2. Procedimiento de la reivindicación 1 en el que la mezcla cargada en la columna está a un pH de aproximadamente 2,5-4,5.

3. Procedimiento de la reivindicación 1 ó 2 en el que la mezcla cargada en la columna tiene una concentración en sal de aproximadamente 0-0,25M.

4. Procedimiento de la reivindicación 3 en el que la mezcla cargada en la columna tiene una concentración en sal de aproximadamente 0-0,1M.

5. Procedimiento de cualquiera de las reivindicaciones 1 a 4 en el que el tampón tiene una concentración en sal de aproximadamente 0-0,25M.

6. Procedimiento de la reivindicación 5 en el que el tampón tiene una concentración en sal de aproximadamente 0-0,1M.

7. Procedimiento de cualquiera de las reivindicaciones 1 a 6 en el que el anticuerpo es quimérico.

8. Procedimiento de la reivindicación 7 en el que el anticuerpo es humanizado.

9. Procedimiento de cualquiera de las reivindicaciones 1 a 8 en el que el anticuerpo comprende un fragmento de anticuerpo que es un fragmento de anticuerpo correctamente unido por disulfuro el cual es un fragmento F(ab')_{2}, fragmento Fab, o un fragmento F(ab')_{2} lineal.

10. Procedimiento de la reivindicación 9 en el que el fragmento de anticuerpo se une a HER-2 o CD18.

11. Procedimiento de la reivindicación 9 ó 10 en el que el fragmento de anticuerpo comprende un fragmento
F(ab')_{2}.

12. Procedimiento de cualquiera de las reivindicaciones 1 a 11 en el que el tampón tiene un pH de aproximadamente 2,8-3,5.

13. Procedimiento de la reivindicación 12 en el que el tampón tiene un pH de aproximadamente 3,1.

14. Procedimiento de cualquiera de las reivindicaciones 1 a 13 en el que la columna de cromatografía de interacción hidrofóbica es una columna de fenil agarosa.

15. Procedimiento de cualquiera de las reivindicaciones 1 a 14 en el que el anticuerpo purificado está unido por disulfuro correctamente.

16. Procedimiento de cualquiera de las reivindicaciones 1 a 15 en el que el anticuerpo se purifica a partir de un anticuerpo unido por disulfuro incorrectamente.

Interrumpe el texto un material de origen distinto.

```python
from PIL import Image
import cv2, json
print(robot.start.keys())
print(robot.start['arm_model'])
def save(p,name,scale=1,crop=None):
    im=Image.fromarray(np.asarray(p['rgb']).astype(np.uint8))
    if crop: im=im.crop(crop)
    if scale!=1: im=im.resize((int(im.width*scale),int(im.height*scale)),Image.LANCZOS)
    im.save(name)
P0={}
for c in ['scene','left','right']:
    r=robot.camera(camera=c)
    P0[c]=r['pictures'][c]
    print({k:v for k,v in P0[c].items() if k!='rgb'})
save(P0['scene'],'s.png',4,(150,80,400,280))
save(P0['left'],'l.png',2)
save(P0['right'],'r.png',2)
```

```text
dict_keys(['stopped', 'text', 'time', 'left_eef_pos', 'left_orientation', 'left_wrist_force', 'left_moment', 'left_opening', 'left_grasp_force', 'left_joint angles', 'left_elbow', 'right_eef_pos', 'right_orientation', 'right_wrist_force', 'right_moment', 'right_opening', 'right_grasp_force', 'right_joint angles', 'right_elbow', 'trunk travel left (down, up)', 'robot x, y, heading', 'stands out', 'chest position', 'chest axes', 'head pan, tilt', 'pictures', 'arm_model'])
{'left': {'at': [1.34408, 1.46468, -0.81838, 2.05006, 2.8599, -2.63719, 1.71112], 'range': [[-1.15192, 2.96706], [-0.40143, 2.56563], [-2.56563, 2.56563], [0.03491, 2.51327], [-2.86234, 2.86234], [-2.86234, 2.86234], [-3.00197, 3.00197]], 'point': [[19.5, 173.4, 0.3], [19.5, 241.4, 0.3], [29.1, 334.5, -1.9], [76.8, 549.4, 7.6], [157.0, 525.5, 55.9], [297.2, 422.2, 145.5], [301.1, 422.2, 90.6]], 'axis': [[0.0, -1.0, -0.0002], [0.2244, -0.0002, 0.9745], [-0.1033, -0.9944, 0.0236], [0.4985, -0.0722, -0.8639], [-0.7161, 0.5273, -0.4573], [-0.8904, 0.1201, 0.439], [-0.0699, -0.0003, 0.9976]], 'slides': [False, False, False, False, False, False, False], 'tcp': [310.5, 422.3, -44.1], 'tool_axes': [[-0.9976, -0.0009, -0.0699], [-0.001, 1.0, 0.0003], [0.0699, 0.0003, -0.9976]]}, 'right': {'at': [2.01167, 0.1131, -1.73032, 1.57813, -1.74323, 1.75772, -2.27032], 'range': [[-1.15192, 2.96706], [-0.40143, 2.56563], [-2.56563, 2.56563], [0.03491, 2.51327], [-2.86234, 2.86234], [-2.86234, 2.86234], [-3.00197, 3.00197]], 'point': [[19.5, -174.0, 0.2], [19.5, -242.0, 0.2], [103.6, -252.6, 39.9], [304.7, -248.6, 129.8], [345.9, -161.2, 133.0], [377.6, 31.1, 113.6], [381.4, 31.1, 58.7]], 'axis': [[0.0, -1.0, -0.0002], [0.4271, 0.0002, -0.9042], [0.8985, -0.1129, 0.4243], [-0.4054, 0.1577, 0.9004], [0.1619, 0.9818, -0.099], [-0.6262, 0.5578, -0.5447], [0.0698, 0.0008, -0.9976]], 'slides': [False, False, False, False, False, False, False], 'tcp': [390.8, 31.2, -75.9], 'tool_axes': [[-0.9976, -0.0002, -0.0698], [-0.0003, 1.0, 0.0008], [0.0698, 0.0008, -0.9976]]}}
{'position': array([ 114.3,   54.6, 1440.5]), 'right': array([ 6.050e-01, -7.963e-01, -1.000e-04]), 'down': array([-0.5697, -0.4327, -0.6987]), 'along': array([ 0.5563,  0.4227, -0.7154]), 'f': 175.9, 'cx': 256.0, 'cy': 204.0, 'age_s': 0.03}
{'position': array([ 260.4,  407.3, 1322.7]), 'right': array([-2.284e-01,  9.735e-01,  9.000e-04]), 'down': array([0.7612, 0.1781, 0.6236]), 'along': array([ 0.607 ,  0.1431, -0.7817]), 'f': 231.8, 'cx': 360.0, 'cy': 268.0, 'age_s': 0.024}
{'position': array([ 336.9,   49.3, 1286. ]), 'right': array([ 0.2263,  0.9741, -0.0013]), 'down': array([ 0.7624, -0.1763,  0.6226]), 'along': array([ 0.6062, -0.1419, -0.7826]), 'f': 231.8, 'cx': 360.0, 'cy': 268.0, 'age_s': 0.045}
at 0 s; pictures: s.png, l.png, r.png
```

17. Procedimiento de la reivindicación 16 en el que el anticuerpo unido incorrectamente por disulfuro es un fragmento de anticuerpo.

18. Procedimiento de cualquiera de las reivindicaciones 1 a 17 que además comprende mezclar el anticuerpo recuperado de la columna con un portador, excipiente o estabilizante fisiológicamente aceptable.

19. Procedimiento de la reivindicación 18 que además comprende preparar una preparación liofilizada del anticuerpo.